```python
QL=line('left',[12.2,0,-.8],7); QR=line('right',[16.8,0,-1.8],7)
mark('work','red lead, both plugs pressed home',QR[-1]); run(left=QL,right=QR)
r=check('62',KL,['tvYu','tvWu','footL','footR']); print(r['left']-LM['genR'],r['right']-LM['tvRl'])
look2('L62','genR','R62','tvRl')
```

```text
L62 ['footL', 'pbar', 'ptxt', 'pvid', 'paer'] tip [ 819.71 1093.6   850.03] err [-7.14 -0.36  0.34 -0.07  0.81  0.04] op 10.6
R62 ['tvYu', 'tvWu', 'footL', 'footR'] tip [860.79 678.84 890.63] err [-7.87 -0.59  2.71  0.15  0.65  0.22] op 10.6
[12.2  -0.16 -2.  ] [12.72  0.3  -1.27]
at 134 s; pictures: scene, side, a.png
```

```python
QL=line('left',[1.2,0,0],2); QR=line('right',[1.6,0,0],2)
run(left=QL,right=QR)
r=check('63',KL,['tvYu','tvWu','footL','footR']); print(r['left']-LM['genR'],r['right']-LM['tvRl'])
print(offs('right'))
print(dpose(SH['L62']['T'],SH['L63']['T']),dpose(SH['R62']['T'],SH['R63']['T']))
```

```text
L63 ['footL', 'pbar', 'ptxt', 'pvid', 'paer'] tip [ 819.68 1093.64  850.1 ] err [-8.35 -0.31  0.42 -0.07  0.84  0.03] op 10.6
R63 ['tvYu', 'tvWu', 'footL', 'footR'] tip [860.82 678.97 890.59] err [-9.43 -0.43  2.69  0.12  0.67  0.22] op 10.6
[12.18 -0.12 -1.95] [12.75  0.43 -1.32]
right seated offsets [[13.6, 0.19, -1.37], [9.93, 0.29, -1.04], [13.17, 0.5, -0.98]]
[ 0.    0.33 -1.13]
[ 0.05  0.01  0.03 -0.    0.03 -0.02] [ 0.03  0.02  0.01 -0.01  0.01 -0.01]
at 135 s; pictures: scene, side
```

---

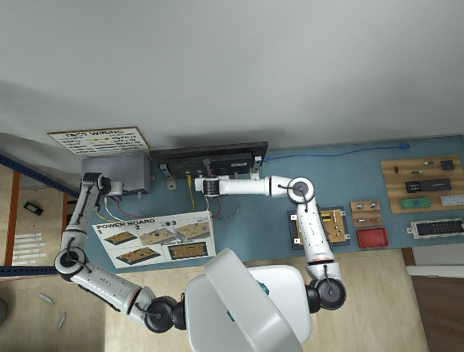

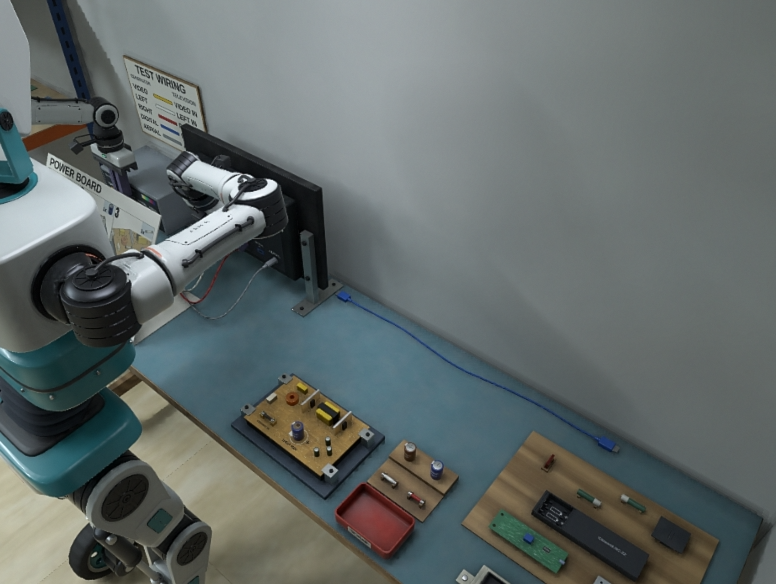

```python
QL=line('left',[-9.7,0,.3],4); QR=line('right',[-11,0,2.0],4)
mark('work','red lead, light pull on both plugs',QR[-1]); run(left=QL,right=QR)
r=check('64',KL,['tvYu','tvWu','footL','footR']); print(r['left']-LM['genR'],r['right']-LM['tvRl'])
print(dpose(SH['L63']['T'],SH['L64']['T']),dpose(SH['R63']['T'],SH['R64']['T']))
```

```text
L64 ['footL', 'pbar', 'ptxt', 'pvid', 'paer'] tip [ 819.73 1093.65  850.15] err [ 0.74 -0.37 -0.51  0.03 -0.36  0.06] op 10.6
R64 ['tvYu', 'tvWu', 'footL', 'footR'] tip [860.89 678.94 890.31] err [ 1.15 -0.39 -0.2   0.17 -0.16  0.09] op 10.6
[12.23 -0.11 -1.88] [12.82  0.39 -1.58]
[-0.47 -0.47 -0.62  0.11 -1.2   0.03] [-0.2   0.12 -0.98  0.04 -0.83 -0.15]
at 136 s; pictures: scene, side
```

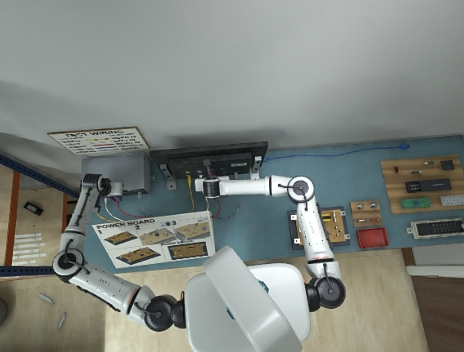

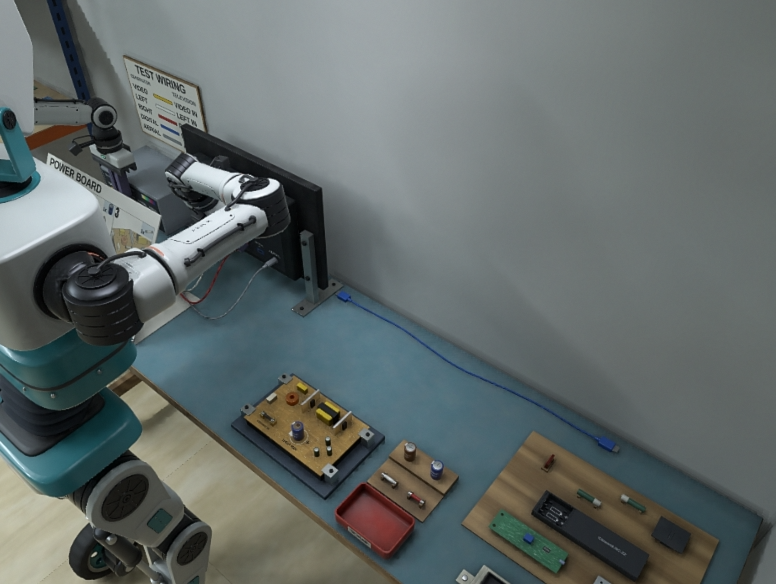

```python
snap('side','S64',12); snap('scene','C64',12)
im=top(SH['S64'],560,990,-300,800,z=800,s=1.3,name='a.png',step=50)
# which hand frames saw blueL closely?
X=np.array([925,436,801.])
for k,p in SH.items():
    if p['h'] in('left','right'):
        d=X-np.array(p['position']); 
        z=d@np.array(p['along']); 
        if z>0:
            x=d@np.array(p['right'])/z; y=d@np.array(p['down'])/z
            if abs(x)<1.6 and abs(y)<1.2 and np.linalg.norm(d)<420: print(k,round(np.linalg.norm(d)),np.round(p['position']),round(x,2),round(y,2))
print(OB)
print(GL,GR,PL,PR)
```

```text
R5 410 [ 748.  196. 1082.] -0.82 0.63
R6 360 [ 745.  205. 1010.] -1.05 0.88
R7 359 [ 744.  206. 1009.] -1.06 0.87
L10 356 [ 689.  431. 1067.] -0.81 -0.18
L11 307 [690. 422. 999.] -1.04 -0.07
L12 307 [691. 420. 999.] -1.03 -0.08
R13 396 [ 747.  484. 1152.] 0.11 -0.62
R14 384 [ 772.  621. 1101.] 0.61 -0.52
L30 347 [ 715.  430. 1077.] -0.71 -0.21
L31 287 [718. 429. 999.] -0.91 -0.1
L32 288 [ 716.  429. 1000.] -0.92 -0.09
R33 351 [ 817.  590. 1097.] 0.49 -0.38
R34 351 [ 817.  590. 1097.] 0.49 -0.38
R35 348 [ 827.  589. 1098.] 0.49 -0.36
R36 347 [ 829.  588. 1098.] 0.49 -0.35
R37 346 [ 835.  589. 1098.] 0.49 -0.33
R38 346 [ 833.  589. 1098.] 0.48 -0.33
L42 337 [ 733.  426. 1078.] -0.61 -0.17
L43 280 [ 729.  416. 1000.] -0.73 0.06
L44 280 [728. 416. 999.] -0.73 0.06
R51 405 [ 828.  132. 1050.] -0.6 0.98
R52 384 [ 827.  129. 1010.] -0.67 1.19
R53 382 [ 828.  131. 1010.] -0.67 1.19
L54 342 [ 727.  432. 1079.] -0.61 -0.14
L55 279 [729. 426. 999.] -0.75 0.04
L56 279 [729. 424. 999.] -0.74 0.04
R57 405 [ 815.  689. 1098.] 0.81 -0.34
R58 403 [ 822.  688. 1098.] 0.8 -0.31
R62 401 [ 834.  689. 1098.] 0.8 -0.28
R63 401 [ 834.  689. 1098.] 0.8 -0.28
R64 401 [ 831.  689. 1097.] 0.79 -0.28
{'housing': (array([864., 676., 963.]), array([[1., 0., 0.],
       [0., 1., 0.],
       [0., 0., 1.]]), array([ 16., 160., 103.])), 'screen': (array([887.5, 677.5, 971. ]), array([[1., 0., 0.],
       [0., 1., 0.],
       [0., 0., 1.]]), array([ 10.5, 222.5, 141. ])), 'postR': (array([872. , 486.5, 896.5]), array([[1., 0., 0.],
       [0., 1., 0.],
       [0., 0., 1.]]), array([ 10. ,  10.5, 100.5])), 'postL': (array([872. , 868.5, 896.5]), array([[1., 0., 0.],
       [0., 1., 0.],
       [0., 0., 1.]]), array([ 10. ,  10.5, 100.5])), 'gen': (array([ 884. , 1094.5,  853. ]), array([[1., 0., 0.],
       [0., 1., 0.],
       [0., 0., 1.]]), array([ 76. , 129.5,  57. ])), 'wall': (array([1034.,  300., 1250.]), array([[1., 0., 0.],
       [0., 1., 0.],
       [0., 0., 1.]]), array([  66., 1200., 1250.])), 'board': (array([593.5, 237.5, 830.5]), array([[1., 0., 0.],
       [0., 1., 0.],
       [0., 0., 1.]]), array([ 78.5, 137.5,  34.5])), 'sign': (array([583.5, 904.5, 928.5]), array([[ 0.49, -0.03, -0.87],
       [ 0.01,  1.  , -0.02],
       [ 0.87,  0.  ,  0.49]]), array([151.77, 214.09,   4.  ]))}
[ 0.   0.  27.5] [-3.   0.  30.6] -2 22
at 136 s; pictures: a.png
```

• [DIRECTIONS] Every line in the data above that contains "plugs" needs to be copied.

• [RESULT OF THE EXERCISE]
mark('work','red lead, both plugs pressed home',QR[-1]); run(left=QL,right=QR)
mark('work','red lead, light pull on both plugs',QR[-1]); run(left=QL,right=QR)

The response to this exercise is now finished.